TDSMTは翻訳の手順を詳しく解析することが可能である.TDSMTでは,翻訳に利用した対訳文,変換テーブルを調べることが可能である.また,利用された変換テーブルの作成に使用した対訳文,対訳単語も調べることが可能である.このように,TDSMTは確率計算以外のほぼすべての翻訳手順が明示されている手法である.このため,翻訳の誤りの追求が可能となる.つまり,改善点の探索が非常に容易である.

一方,現在主流となっているニューラル機械翻訳やMosesなどの句に基づく統計翻訳では,このような詳しい解析は困難である.これらの手法は統計的な計算を中心とした手法である.計算結果は示されるが,どの情報が翻訳結果に影響したのか調べることは困難である.データベースの追加以外の方法で統計的な確率を中心とした手法を発展させるのは困難である.

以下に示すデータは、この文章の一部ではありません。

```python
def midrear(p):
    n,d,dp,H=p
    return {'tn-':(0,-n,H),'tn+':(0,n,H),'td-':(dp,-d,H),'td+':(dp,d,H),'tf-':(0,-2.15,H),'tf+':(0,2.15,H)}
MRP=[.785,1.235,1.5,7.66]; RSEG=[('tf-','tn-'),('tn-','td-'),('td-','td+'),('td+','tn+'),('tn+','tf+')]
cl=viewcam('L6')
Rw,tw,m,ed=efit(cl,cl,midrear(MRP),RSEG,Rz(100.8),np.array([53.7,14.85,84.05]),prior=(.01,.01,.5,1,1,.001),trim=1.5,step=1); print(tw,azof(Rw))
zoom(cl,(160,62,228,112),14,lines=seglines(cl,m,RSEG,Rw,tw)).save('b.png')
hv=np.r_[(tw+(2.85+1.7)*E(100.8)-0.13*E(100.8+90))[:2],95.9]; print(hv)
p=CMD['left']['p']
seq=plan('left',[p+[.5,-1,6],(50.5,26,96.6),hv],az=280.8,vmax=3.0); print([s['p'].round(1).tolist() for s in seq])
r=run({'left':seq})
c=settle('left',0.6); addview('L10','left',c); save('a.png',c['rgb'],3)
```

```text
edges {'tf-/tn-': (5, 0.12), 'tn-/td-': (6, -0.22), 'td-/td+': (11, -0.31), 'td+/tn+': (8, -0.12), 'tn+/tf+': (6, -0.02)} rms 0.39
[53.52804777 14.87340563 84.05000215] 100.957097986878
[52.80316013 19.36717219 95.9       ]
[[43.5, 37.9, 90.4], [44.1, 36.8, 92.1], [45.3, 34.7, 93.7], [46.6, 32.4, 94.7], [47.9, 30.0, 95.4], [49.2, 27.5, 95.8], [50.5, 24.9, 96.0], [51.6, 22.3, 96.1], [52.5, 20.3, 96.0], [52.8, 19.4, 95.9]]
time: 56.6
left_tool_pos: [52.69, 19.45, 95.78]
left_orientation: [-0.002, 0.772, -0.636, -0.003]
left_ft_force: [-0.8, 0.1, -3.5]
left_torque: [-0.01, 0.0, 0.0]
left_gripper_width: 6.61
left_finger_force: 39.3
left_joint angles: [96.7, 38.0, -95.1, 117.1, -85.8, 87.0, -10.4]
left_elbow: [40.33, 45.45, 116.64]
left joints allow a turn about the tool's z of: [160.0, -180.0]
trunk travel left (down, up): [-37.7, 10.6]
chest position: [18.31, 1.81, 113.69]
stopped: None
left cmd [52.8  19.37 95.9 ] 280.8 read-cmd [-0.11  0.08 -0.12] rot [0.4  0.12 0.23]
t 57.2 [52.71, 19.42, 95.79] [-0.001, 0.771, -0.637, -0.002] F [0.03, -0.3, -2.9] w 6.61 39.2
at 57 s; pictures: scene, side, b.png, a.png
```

現在行われているニューラル機械翻訳に関する研究では,複数のニューラル機械翻訳の手法から性能の高いモジュールを取り出し,組み合わせるような研究が多い.つまり,実際の翻訳結果を解析し,誤りに基づいた改善を目指す研究は少ない.

TDSMTでは誤りに基づいた改善が行えるため,確実な翻訳精度の向上が期待できる.今回出力されたカバー率や,翻訳精度は発展途上の結果である.改善をすすめることで十分な翻訳性能を持つ手法になり得ることがTDSMTの利点である.